Ламбрей с приятелями вошли в здание. Коридор был битком набит. Курсанты, прибывавшие всю ночь и все утро, возбужденно болтали, смеялись, отыскивали знакомых.

Уже через пару минут новички узнали кучу новостей. Унтер-офицерской столовой больше не будет. Пить можно, что хочешь. Отныне они именуются аспирантами резерва, сокращенно АР. Чтобы отметиться в списках Школы, надо подняться на второй этаж. В Школе есть портной, шорник, оружейник и парикмахер. Две закройщицы, причем очень недурны собой. Почти все инструкторы — из действующей армии. В этот же день после обеда курсантов разделят на отряды по тридцать человек. Занятия будут проходить в берейторском манеже, потому что все другие заняты повозками и грузовиками. Система увольнений потрясающе удобная. Иногда приходится не спать по пять дней кряду. В распоряжении курсантов имеются телефон и телеграф. Кузина Буа-Шасе обручилась с этим идиотом Пюимореном.

Короче, как сказал Монсиньяк, начиналась красивая жизнь.

Всякий раз, когда мимо проходил офицер, курсанты прерывали болтовню, чтобы отдать честь.

Утро ушло на обследование Школы, которая походила на город с крытыми коридорами-улицами. У них были любопытные названия: крыло Байяр, крыло Конде, павильон Гесклена, строение Люайотея, ворота де Брака, двор Иена. А вдоль коридоров-улиц располагались магазины с медными дощечками на дверях: «Мастер-обувщик», «Мастер-шорник». Этот город населял особенный народ, не похожий ни на один на свете. У него были свои законы, свои обычаи, и занимался он только одним ремеслом: военным. А многочисленное племя городской черни составляли коридорные, уборщики манежа, прислуга, садовники, рабочие, ремесленники — словом, все, кто состоял на службе у военной молодежи. И в этом смысле Школа тоже напоминала старинный город.

Курсанты вошли в вестибюль почета, откуда наверх вели два крыла лестницы в форме лошадиной подковы. Посередине располагалась двустворчатая дверь во двор Аустерлица. Больше в вестибюле ничего не было. Но белые стены от пола до потолка покрывали выбитые золотом имена.
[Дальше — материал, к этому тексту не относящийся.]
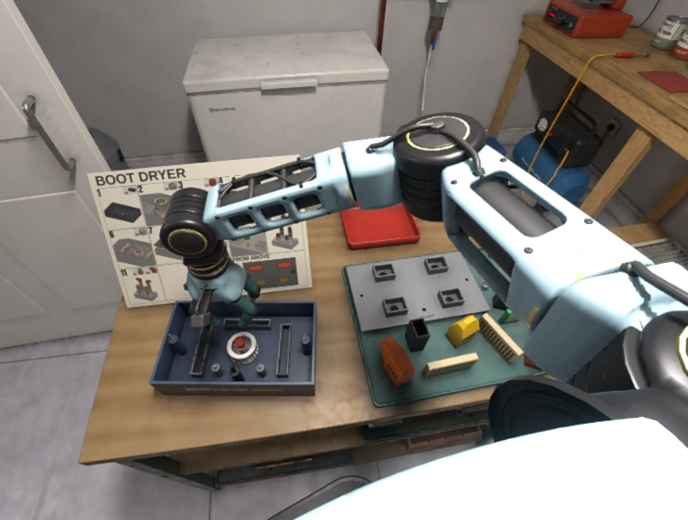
Двадцать маршалов от кавалерии, с указанием всех регалий и кампаний. Сто прославленных генералов, сто выигранных сражений, сто разбитых армий. Ней, Ланн, Лассаль… Сражения при Ваграме, Ауэрштедте, Эльхингене… Уланы, легкая конница, гусары… Они рвались вперед под изрешеченными пулями знаменами, и от их атак дрожала земля… Под натиском эскадронов прогибались плотные каре пеших полков, от ударов сабель разлетались троны… Европу насадили на копья, заставили биться и бросили, истерзанную, под ноги завоевателям… Вся земля, от Рейна до России, была изрыта лошадиными подковами, повсюду виднелись искаженные болью, окровавленные лица, и через страны и народы пролегла глубокая борозда, в которой пустила корни ненависть…

На белых стенах не было ни одной картины, только имена.

Позолота выцвела, но въелась глубоко.

Там находились также имена семидесяти полководцев, чьи поражения праздновались как победы. Генерал Маргерит, генерал маркиз де Галифе…

Имена на противоположной стене были выбиты совсем недавно: позолота еще не успела потускнеть. Они напоминали о земле, изрытой артиллерийскими снарядами, о длинных шрамах истекающих кровью траншей и о спешившихся прямо в грязь всадниках.

Имя последнего маршала, Лиотэ, было выбито отдельно верхней строкой доски, которую еще предстояло заполнить.

Ламбрей и Лервье-Марэ шагнули во двор Аустерлица, с трех сторон окруженный зданиями Школы. От улицы его отделяла высокая решетка с позолоченными шишечками. Из зарослей самшита, по углам, выглядывали пушки, совсем как собаки с вытянутыми шеями.